From: "Roberto Mello" <rmello@cc.usu.edu>
> On Tue, Jul 10, 2001 at 08:04:55PM +0100, Graham Vickrage wrote:
> >
> > The statement I have only selects the count if there is at least 1 order
for
> > a particular day, which make sense.
> >
> > I however need a count of 0 for days that don't have any. Can anyone
help?
> >
> > SQL:
> >
> > SELECT date_part('day', date), count(*)
> > FROM client_order WHERE (date >= '01/05/01' AND date < '01/06/01') AND
> > status = 'Processing'
> > GROUP BY date_part('day', date);
>
> Didn't look very hard, but can't you just add a:
>
> CASE WHEN count(*) > 0 THEN count(*) ELSE 0 END AS count
Don't think so - this one always catches me out, and I have to figure out
how to solve it each time. The problem is that if there aren't any records
with (eg) date = 2001-05-16 then there is simply nothing to return.

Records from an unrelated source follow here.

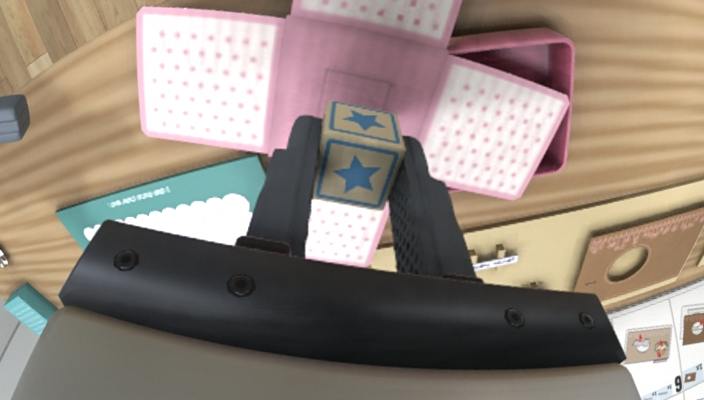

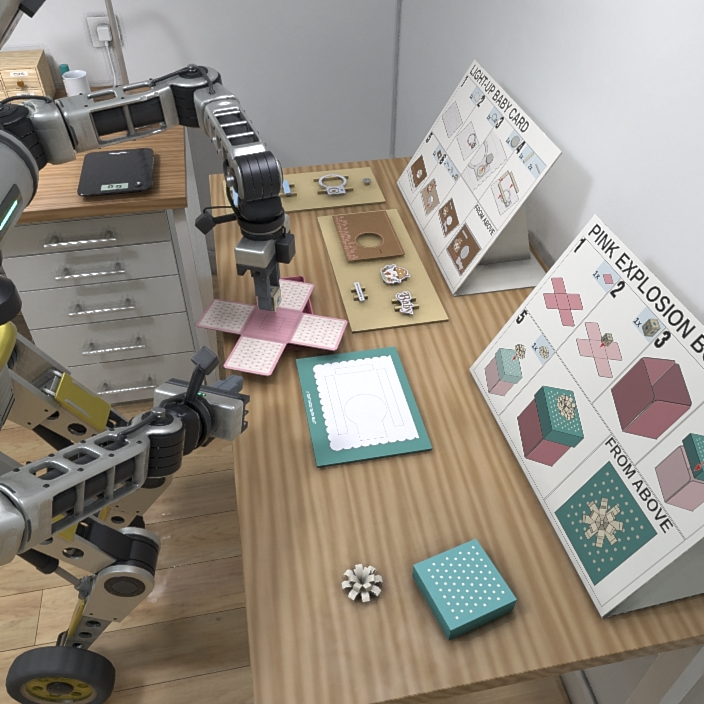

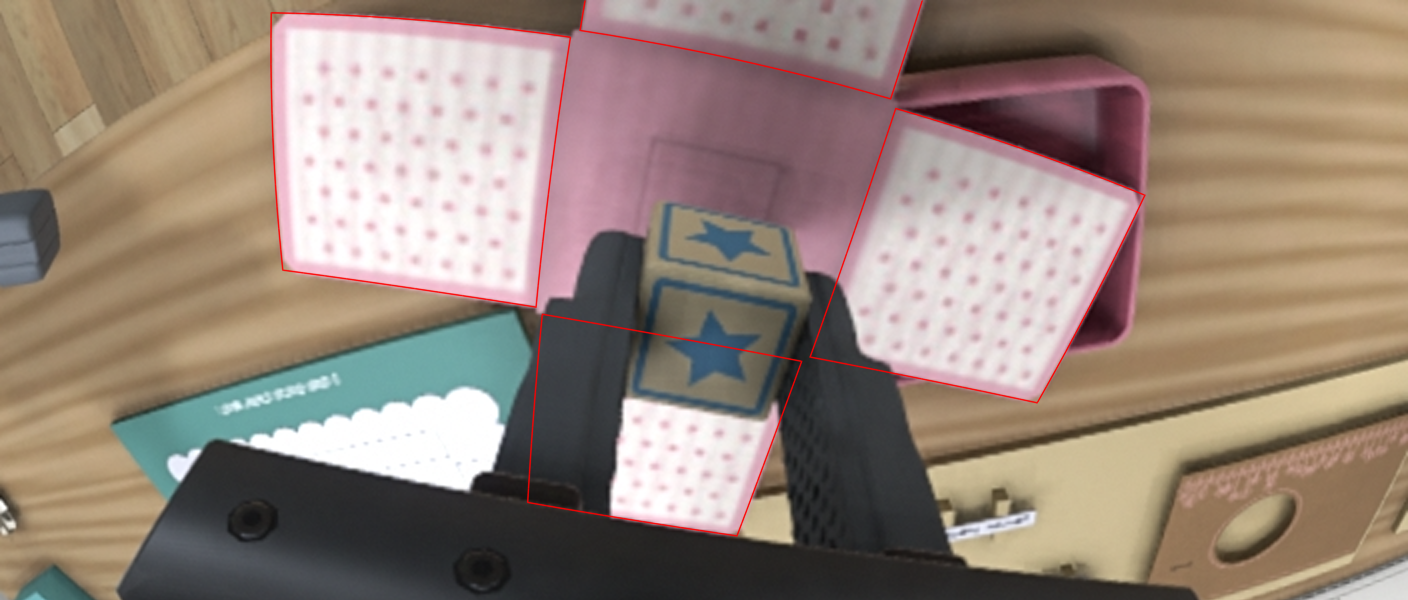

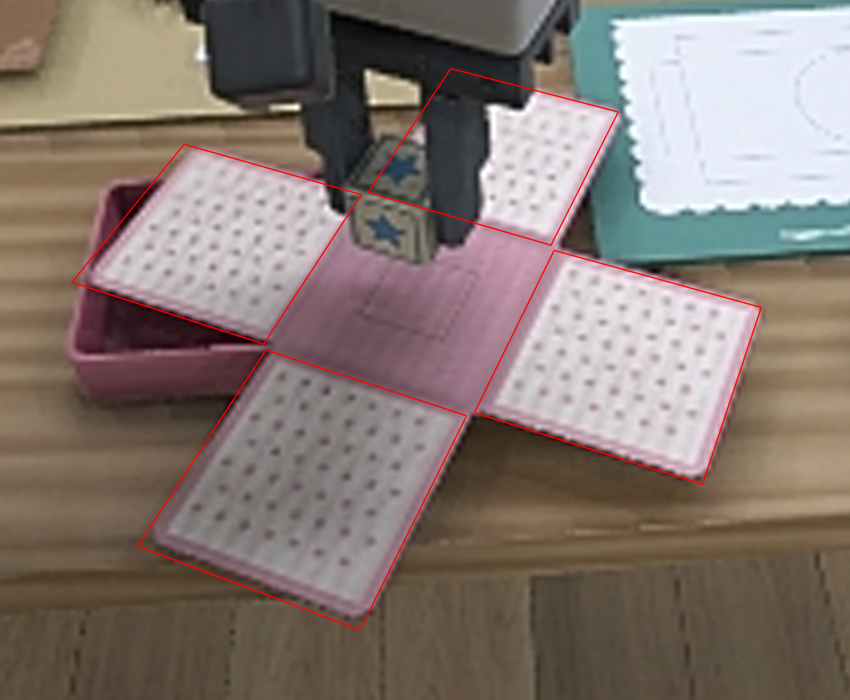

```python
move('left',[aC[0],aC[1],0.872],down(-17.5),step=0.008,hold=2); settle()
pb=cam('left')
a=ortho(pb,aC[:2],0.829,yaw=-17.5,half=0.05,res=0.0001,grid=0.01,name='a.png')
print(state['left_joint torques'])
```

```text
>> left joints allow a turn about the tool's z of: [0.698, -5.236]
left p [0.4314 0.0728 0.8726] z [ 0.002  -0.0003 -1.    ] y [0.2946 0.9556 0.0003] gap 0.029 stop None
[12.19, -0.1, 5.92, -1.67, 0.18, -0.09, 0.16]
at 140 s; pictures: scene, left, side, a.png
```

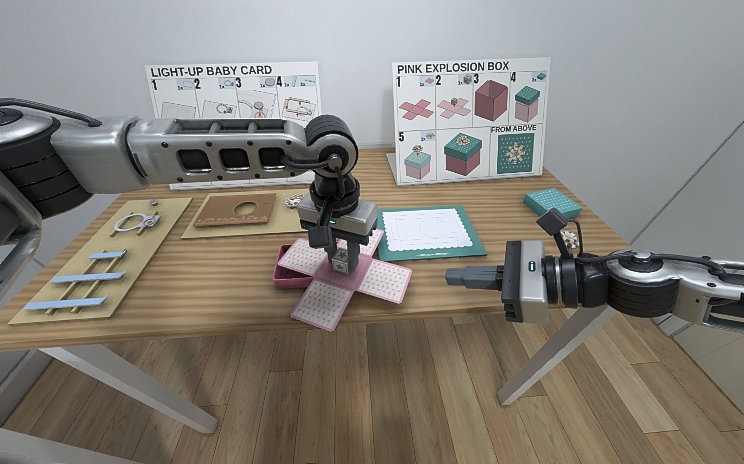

I've only ever come up with two solutions:
1. Create a temporary table with all the dates required and a total field
initialized to zero. Update the totals as desired then just read from the
table.
2. Create a temporary table with the dates and join against it. Then you can
use a CASE construct as above to get a zero.
Which one I select depends on usage patterns. If the dates don't change much
(e.g. weekending dates) then I'll use #2, otherwise #1.
I'd be very interested in any clever way of doing this without a temporary
table (or equivalent - if functions could return sets of values you could
use that, but it's basically the same thing).